I’m always banging on about the close connection between the movement of investment (expenditure on the means of production) and economic growth. In my view, the evidence is overwhelming (The profits-investment nexus) that it is investment that is the main swing factor in booms and slumps, not personal consumption as many Keynesians focus on. And it is also a key factor in the long-term growth of labour productivity.
A new analysis
by the Levy Forecasting Center, an institute that follows closely the
views of Keynes, Kalecki and Hyman Minsky, also confirms this view. The
report comments that “unsurprisingly, net fixed investment is strongly related to growth.”
The slowdown in real GDP growth since the end of the Great Recession
is clearly connected to the slowdown in business investment growth
Business investment in the US has ground to a halt and the age of the
existing means of production has risen as ageing equipment and
technology is not replaced.
As Levy puts it: “In 2009, net investment as a share of the
capital stock fell to its lowest level in the post-World War II era and
the nominal capital stock even declined. Although net investment has
rebounded somewhat in the recovery, its level as a share of the capital
stock remains well below the historical average and it declined slightly
Levy points out that investment growth contributes to labour
productivity growth most directly through capital deepening—the increase
in capital services per hour worked. “That had added nearly 1
percentage point a year to labor productivity growth in the post-war
period to 2010. But since 2010, capital deepening has subtracted from
productivity growth and contributed slightly more to the slowdown from
1948-2010 to 2010-15 than did the slowdown in total factor productivity
growth.” In other words, it was just the slowdown or cutback in
the sheer amount of investment that did the damage, even more than any
slowdown in the use of new techniques.
However, the Levy Institute then fails to explain this investment slowdown. It argues that “this
broad-based investment slowdown is largely associated with the low rate
of output growth both in the United States and globally”. This is
a circular argument. The slowdown in economic growth is due to the
slowdown in business investment, and that in turn is due to the slowdown
This is close to the argument of the Keynes-Kalecki thesis
(espoused by the Levy Institute) that it is investment that creates
profit, not vice versa. This nonsensical view should be countered with
the realistic one that is the movement in profitability and profits that
moves business investment. And as I and others have shown empirically,
this is what happens in a capitalist economy.

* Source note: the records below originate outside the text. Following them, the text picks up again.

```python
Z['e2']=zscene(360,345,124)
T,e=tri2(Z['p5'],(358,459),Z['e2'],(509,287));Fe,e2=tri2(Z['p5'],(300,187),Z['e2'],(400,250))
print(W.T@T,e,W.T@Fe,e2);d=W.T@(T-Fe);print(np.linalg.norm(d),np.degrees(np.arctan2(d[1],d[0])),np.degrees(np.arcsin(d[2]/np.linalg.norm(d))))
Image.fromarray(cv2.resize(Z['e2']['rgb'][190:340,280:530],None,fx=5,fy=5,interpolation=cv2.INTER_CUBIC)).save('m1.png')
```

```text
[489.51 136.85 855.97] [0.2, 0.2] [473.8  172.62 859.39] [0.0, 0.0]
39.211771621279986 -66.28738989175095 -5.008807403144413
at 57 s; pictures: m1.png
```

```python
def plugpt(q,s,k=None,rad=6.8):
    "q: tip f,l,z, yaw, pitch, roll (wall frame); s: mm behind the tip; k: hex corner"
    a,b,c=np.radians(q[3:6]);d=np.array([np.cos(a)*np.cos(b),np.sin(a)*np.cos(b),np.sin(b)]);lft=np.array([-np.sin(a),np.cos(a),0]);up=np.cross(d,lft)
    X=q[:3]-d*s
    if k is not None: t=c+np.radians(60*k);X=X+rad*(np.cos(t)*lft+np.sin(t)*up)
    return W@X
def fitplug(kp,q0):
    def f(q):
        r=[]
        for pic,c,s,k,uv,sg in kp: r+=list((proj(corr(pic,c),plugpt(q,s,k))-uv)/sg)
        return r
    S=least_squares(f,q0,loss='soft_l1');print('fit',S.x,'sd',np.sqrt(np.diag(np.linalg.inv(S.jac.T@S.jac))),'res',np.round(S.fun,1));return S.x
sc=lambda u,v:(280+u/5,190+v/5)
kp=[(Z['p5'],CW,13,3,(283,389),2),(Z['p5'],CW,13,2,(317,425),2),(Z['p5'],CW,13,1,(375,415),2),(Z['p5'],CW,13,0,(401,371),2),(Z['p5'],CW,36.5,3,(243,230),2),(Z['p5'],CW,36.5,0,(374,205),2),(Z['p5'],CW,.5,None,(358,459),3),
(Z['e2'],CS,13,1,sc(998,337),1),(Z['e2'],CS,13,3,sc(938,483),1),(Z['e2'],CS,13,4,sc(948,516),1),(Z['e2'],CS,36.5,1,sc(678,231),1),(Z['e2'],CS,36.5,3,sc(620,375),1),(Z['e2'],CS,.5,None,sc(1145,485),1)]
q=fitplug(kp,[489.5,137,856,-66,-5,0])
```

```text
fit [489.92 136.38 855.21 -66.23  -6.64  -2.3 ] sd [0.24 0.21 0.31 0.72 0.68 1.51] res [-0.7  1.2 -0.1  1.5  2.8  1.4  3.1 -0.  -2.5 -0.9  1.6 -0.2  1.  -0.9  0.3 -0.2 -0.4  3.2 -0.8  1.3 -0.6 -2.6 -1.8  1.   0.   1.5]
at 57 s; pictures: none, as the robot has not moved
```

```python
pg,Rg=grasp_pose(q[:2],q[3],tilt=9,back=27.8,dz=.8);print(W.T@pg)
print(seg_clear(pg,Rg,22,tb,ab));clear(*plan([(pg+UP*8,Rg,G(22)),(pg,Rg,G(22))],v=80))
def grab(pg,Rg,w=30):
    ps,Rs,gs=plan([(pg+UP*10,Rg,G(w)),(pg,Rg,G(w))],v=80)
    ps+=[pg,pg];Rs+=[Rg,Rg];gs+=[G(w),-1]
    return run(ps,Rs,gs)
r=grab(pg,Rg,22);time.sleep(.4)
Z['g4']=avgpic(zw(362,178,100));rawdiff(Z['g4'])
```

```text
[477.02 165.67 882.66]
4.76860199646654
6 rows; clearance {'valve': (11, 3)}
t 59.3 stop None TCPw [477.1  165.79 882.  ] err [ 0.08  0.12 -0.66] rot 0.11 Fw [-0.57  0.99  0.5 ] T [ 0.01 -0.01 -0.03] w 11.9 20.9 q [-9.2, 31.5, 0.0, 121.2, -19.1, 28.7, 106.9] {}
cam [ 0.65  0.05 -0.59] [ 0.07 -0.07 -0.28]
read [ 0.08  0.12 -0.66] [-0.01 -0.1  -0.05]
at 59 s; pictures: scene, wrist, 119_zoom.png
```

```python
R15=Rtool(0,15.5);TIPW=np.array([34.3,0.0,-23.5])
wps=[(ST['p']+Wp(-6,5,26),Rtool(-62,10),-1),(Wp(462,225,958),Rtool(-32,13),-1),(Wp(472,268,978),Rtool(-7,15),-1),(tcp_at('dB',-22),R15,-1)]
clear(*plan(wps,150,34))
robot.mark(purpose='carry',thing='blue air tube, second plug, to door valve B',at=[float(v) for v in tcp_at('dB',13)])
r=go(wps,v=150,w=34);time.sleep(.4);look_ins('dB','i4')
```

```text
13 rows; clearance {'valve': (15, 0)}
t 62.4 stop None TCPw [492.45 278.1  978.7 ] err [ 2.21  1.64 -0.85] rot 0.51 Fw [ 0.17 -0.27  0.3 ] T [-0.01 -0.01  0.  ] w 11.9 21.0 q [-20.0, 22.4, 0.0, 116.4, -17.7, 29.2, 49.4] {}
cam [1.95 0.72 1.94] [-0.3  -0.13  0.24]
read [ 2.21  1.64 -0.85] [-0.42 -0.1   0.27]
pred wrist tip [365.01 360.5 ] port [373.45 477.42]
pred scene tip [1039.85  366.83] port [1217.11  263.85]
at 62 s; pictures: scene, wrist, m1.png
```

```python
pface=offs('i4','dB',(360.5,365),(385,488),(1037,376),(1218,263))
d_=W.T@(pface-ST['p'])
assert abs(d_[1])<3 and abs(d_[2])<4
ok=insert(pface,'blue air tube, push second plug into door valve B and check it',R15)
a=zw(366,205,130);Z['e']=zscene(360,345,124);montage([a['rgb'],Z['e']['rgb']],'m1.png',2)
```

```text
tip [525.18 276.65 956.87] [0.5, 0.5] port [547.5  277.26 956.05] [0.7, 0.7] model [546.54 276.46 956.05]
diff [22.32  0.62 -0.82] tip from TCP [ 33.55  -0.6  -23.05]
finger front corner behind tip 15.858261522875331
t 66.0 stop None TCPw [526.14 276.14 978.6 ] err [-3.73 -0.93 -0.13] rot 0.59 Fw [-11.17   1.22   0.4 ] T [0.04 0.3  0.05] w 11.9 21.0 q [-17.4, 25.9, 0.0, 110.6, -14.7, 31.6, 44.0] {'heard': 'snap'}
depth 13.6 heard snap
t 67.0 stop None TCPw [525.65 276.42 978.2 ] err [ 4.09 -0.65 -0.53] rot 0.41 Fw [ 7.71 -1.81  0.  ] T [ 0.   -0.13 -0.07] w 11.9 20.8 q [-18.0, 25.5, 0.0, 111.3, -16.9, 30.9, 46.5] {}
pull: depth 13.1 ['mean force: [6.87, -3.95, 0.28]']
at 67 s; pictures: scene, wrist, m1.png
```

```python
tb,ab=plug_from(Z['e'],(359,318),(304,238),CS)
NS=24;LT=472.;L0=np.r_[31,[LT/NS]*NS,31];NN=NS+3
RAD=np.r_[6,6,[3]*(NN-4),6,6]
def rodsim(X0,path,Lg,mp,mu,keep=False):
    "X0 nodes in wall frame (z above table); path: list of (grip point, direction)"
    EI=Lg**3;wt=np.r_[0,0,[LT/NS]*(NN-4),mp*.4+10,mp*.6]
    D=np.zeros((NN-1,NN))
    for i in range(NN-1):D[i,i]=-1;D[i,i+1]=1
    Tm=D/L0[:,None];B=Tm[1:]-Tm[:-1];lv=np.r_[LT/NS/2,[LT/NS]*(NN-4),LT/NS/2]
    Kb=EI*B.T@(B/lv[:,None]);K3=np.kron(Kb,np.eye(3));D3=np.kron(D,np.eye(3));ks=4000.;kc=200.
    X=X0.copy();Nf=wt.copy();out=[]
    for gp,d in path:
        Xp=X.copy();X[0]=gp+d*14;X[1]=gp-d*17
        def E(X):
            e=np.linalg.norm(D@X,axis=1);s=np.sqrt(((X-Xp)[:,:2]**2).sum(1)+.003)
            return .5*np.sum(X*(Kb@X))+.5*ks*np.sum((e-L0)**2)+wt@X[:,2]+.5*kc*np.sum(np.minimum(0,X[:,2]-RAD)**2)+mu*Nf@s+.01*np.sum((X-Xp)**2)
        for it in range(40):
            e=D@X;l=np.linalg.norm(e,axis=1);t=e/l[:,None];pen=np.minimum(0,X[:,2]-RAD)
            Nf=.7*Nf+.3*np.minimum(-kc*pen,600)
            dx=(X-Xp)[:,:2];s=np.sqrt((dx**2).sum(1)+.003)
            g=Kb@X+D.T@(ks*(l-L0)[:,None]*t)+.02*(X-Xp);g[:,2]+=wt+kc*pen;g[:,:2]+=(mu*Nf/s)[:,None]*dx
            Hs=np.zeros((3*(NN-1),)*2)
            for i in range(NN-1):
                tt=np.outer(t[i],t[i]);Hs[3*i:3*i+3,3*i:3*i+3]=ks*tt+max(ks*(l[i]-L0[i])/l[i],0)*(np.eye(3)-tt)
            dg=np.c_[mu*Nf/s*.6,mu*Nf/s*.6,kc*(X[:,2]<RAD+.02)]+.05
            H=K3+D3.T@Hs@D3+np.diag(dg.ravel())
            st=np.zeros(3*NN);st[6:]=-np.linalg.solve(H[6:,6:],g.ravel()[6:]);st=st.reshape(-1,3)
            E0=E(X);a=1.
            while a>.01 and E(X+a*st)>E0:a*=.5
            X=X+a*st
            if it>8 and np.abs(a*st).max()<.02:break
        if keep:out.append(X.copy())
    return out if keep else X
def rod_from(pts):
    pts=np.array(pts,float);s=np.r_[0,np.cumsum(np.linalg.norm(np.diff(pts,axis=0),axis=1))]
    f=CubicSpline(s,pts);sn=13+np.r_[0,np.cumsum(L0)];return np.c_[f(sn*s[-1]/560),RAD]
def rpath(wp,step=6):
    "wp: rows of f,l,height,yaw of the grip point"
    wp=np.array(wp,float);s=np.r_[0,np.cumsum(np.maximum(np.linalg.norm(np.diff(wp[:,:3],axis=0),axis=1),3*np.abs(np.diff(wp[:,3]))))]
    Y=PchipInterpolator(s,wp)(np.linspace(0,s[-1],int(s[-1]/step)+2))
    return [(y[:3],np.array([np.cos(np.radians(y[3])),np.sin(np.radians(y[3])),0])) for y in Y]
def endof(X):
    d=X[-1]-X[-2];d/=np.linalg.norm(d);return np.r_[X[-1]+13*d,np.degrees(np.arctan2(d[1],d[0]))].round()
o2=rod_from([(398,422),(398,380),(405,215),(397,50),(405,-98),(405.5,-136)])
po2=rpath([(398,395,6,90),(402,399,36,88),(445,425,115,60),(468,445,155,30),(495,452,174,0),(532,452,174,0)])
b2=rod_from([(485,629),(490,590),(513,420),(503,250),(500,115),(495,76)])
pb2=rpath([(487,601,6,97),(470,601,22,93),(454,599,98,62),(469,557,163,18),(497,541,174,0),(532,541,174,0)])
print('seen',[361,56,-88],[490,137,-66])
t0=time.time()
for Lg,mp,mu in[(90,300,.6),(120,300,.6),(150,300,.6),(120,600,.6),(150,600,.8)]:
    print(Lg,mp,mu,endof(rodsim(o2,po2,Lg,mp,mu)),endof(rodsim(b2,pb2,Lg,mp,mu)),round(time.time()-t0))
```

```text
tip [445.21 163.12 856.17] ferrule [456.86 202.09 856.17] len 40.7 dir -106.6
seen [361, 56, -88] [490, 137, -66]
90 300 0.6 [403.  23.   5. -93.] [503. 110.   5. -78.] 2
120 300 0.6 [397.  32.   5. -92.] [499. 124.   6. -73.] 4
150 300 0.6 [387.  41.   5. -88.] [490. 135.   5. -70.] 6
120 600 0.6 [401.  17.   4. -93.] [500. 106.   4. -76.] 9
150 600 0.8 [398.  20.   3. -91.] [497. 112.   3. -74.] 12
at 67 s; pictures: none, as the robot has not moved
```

For example, Andrew Kliman and Shannon Williams
have shown that the fall in US corporations’ rate of profit (rate of
return on investment in fixed assets) fully accounts for the fall in
their rate of capital accumulation. And they conclude that “Since a
long-term slump in profitability, not diversion, is what led to the
trend towards dis-accumulation, it is unlikely that the trend can be
reversed in the absence of a sustained rebound of profitability”.
Indeed, if we delineate the rate of profit in the non-financial
productive sectors of the economy, we find that profitability has
struggled to rise since the 1980s and so along with it, business
investment growth has slowed. Anwar Shaikh, in his latest book, Capitalism, adjusts
the official data for measuring the US rate of profit and shows that
profitability has stagnated at best since the early 1980s, rising to a
modest peak in 1997 before slipping back to a post-war low by 2008.
Similarly, Australian Marxist economist Peter Jones has shown that if
the ‘fictitious’ components of profitability are removed from the
calculation of the US corporate rate of profit, then the ‘underlying’
rate of profit has never been lower (http://gesd.free.fr/jonesp13.pdf).
Profitability of productive capital consolidated during the 1990s but
then dived to post-war lows just before the Great Recession, with little
The US rate of profit (excluding ‘fictitious profits’) %
The Levy analysis also makes the valid argument that high corporate
debt is impeding new investment. Non-financial corporate sector debt
relative to ‘value-added’ (i.e. sales revenue) is at a historically high
level and this is weighing on capital spending.
US business investment in the first quarter of 2017 had a slight
uptick after falling for four quarters. That followed a return to
positive territory for corporate profits in the second half of 2016
after going negative in early 2016.
Does this mean that investment and economic growth is set to pick up
finally? Not according to Levy. Levy interestingly (in opposition to
its own Kalecki thesis) note that “looking back, the capex decline in 2015-16 and the subsequent rebound lagged the profits decline and recovery.” But Levy reckons that the “corporate profits recovery is likely to stall by mid-year and capital spending will follow with a lag”. If that happens, the US economy will be heading down, not up, by the end of the year.